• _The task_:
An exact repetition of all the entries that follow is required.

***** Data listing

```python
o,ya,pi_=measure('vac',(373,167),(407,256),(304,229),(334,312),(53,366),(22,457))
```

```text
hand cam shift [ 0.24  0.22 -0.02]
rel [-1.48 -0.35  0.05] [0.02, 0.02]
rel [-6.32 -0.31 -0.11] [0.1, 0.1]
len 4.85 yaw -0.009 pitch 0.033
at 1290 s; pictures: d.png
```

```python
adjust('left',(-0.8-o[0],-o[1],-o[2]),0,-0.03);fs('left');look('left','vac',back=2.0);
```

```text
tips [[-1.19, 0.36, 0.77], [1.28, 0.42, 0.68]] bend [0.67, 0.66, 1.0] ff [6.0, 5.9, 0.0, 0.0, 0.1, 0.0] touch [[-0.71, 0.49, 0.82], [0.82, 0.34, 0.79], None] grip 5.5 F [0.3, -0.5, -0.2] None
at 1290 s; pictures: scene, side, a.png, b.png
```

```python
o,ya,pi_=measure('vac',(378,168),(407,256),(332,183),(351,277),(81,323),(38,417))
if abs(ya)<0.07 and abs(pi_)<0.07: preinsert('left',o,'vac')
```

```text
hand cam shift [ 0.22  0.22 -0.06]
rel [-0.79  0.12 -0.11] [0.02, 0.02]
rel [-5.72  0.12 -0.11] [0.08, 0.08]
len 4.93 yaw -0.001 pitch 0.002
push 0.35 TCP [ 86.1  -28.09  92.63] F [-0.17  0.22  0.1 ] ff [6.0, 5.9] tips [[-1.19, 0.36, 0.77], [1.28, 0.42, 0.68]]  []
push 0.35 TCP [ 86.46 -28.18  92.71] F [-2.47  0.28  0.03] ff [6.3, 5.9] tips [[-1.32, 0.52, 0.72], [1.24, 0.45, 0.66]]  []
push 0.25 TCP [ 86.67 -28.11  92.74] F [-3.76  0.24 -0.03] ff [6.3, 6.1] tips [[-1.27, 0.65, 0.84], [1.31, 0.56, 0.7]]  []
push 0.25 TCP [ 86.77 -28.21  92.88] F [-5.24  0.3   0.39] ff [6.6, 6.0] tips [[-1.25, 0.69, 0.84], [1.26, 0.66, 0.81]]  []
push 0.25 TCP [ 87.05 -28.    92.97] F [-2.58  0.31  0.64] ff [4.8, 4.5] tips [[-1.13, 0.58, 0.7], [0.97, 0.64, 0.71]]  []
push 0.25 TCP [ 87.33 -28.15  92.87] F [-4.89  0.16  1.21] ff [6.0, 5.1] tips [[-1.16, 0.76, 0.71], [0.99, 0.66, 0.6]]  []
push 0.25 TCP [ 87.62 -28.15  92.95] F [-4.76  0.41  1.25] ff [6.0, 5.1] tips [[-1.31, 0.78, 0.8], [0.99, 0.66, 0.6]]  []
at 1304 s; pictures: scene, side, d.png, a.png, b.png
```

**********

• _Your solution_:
```python
o,ya,pi_=measure('vac',(373,167),(407,256),(304,229),(334,312),(53,366),(22,457))
```

```text
hand cam shift [ 0.24  0.22 -0.02]
rel [-1.48 -0.35  0.05] [0.02, 0.02]
rel [-6.32 -0.31 -0.11] [0.1, 0.1]
len 4.85 yaw -0.009 pitch 0.033
at 1290 s; pictures: d.png
```

```python
adjust('left',(-0.8-o[0],-o[1],-o[2]),0,-0.03);fs('left');look('left','vac',back=2.0);
```

```text
tips [[-1.19, 0.36, 0.77], [1.28, 0.42, 0.68]] bend [0.67, 0.66, 1.0] ff [6.0, 5.9, 0.0, 0.0, 0.1, 0.0] touch [[-0.71, 0.49, 0.82], [0.82, 0.34, 0.79], None] grip 5.5 F [0.3, -0.5, -0.2] None
at 1290 s; pictures: scene, side, a.png, b.png
```

```python
o,ya,pi_=measure('vac',(378,168),(407,256),(332,183),(351,277),(81,323),(38,417))
if abs(ya)<0.07 and abs(pi_)<0.07: preinsert('left',o,'vac')
```

```text
hand cam shift [ 0.22  0.22 -0.06]
rel [-0.79  0.12 -0.11] [0.02, 0.02]
rel [-5.72  0.12 -0.11] [0.08, 0.08]
len 4.93 yaw -0.001 pitch 0.002
push 0.35 TCP [ 86.1  -28.09  92.63] F [-0.17  0.22  0.1 ] ff [6.0, 5.9] tips [[-1.19, 0.36, 0.77], [1.28, 0.42, 0.68]]  []
push 0.35 TCP [ 86.46 -28.18  92.71] F [-2.47  0.28  0.03] ff [6.3, 5.9] tips [[-1.32, 0.52, 0.72], [1.24, 0.45, 0.66]]  []
push 0.25 TCP [ 86.67 -28.11  92.74] F [-3.76  0.24 -0.03] ff [6.3, 6.1] tips [[-1.27, 0.65, 0.84], [1.31, 0.56, 0.7]]  []
push 0.25 TCP [ 86.77 -28.21  92.88] F [-5.24  0.3   0.39] ff [6.6, 6.0] tips [[-1.25, 0.69, 0.84], [1.26, 0.66, 0.81]]  []
push 0.25 TCP [ 87.05 -28.    92.97] F [-2.58  0.31  0.64] ff [4.8, 4.5] tips [[-1.13, 0.58, 0.7], [0.97, 0.64, 0.71]]  []
push 0.25 TCP [ 87.33 -28.15  92.87] F [-4.89  0.16  1.21] ff [6.0, 5.1] tips [[-1.16, 0.76, 0.71], [0.99, 0.66, 0.6]]  []
push 0.25 TCP [ 87.62 -28.15  92.95] F [-4.76  0.41  1.25] ff [6.0, 5.1] tips [[-1.31, 0.78, 0.8], [0.99, 0.66, 0.6]]  []
at 1304 s; pictures: scene, side, d.png, a.png, b.png
```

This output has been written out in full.